By Dr Marie-Goretti Harakeye
The rapid spread of the AIDS epidemic at the turn of the century trumpeted major setbacks to Africa’s development trajectory. In the face of greater adversity visionary leadership and tenacity was required to reverse the threats of AIDS, TB and Malaria to the continent’s steady progress.
The African Union has stood to the challenge and framed a compelling vision for the future of the continent and has developed powerful health policy frameworks and commitments that have resulted in substantial reduction of the AIDS, TB and malaria burden. In the face of denial, fear, stigma and discrimination African leaders acted to stem the tide of these epidemics. The Abuja +12 meeting comes at a decisive moment in our African response to the AIDS, TB and Malaria responses.
Thirty-two years in the AIDS epidemic, twelve years after the Abuja declaration unprecedented progress has been achieved. The results speak for themselves. Only three decades ago the picture was very bleak especially for the new emergency posed by the AIDS epidemic. Thirteen years ago, AIDS was wiping out a generation of individuals and reversing important health and development gains being made in Africa. Hospitals were completely overwhelmed by the massive volume of dying people. According to the UNAIDS Report AIDS at 30 Nations at the Cross Roads during this period adult HIV prevalence rose from less than 1% to 24.5% in Lesotho and from 3.5% to 26% in Botswana. While less than 1% of adults in South Africa were living with HIV in1990, 16.1% were living with HIV a decade later.
The UNAIDS Global Report 2012 indicates that since 2001 signs of reversing the ADS epidemic is clear, the annual number of people newly infected with HIV in Africa has been reduced by 25% since 2001. Today, AIDS is no longer a death sentence in Africa. According to the same report more than five million people living with HIV in Africa are alive because they have access to treatment. The impact of what can be achieved through integrated TB and HIV services is remarkable. Between 2005 and 2011, 1.5 million lives were saved due to TB and HIV integration.
However while the 2012 WHO Global Tuberculosis Report points out that while significant progress has been made in ending TB the emergence of MDR cases (multidrug-resistant) and XDR (extremely drug-resistant) TB can cost up to 100 times more. Timely investments are more critical, without accelerating action, 23 million people will fall sick with TB and 5,5 million will die of TB in Africa in the next ten years.
The picture is equally promising in Malaria, the 2012 WHO Malaria report shows a decrease in mortality rates by 26% globally and by 33% in Africa between 2000 and 2010. At present 25 countries are on track to eliminate malaria and many more have declared elimination as a national goal. The progress however remains fragile and Africa cannot be complacent.

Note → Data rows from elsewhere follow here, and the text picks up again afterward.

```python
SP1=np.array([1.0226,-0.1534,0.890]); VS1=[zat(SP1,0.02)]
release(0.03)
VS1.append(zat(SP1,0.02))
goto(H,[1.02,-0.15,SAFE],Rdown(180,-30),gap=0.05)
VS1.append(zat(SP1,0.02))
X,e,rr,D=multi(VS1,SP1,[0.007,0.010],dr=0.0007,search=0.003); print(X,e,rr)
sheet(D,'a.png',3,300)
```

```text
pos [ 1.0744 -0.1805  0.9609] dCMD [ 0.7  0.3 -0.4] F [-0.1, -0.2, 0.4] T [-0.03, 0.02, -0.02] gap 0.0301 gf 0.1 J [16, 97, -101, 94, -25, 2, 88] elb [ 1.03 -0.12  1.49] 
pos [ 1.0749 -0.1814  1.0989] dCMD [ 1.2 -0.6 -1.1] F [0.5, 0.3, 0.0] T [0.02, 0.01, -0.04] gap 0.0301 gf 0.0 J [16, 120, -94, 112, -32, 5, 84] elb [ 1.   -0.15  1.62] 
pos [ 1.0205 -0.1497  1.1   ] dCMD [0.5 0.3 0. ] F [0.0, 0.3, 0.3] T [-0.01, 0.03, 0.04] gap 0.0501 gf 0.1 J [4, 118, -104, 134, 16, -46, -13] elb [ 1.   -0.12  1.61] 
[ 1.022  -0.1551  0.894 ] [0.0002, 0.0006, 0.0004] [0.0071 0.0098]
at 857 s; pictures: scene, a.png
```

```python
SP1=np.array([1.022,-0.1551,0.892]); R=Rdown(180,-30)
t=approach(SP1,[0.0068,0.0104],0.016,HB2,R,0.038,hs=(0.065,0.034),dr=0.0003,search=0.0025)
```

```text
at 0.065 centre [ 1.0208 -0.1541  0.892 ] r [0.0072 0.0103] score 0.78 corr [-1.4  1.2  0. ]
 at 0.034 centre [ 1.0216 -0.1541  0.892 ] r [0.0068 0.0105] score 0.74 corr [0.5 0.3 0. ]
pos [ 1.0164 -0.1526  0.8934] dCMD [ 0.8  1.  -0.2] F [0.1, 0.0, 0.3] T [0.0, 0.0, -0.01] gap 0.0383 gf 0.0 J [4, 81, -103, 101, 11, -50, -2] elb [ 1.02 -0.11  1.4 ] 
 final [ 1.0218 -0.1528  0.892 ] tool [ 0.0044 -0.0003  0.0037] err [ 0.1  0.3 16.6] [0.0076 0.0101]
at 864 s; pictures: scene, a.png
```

Africa is still bearing 90% of the world Malaria burden. Recent years have witnessed a gradual leveling off of international funding, staying well below the amount needed to achieve Abuja targets to achieve universal access to AIDS, TB and Malaria services. In 2013 for example, the funding GAP for malaria control in Africa stood at US$3.6 billion for the period 2013-2015. Should effort to maintain high levels of coverage fail, gains could be quickly reversed and malaria will resurge, putting millions of lives at risk.
To sustain gains, the control and elimination of the three deadly diseases, national programmes need predictable international donor funding as well as increased domestic investment and innovative financing mechanisms that can tap into new resources. Africa will need deeper soul searching to take charge of its destiny and be inward looking to serve its own people. Key issues that Africa will need to address at the strategic level include the predictability and sustainability of existing funding mechanisms for Africa’s long term needs and the current challenges in dealing with broader public health issues such as systems strengthening.
The Abuja +12 meeting comes at a decisive moment in our African response to the AIDS, TB and Malaria responses. We are at the crossroads and Africa has to choose the path to take. The great question of the day is whether we remain moving around the world with a begging bowl or we learn how to fish and go fishing. African countries need to reduce their over-reliance on external funding and improve national budget support to the health sector and tap into private-public partnerships. The AU Roadmap on Shared Responsibility and Global Solidarity for AIDS, TB and Malaria Response in Africa (2011-12) charts a new partnership where African leaders have committed to greater ownership of the responses while urging global partners to sustain their commitments.
Dr Marie-Goretti Harakeye is the Head of Division AIDS, TB, Malaria and OIDs at the African Union Commission.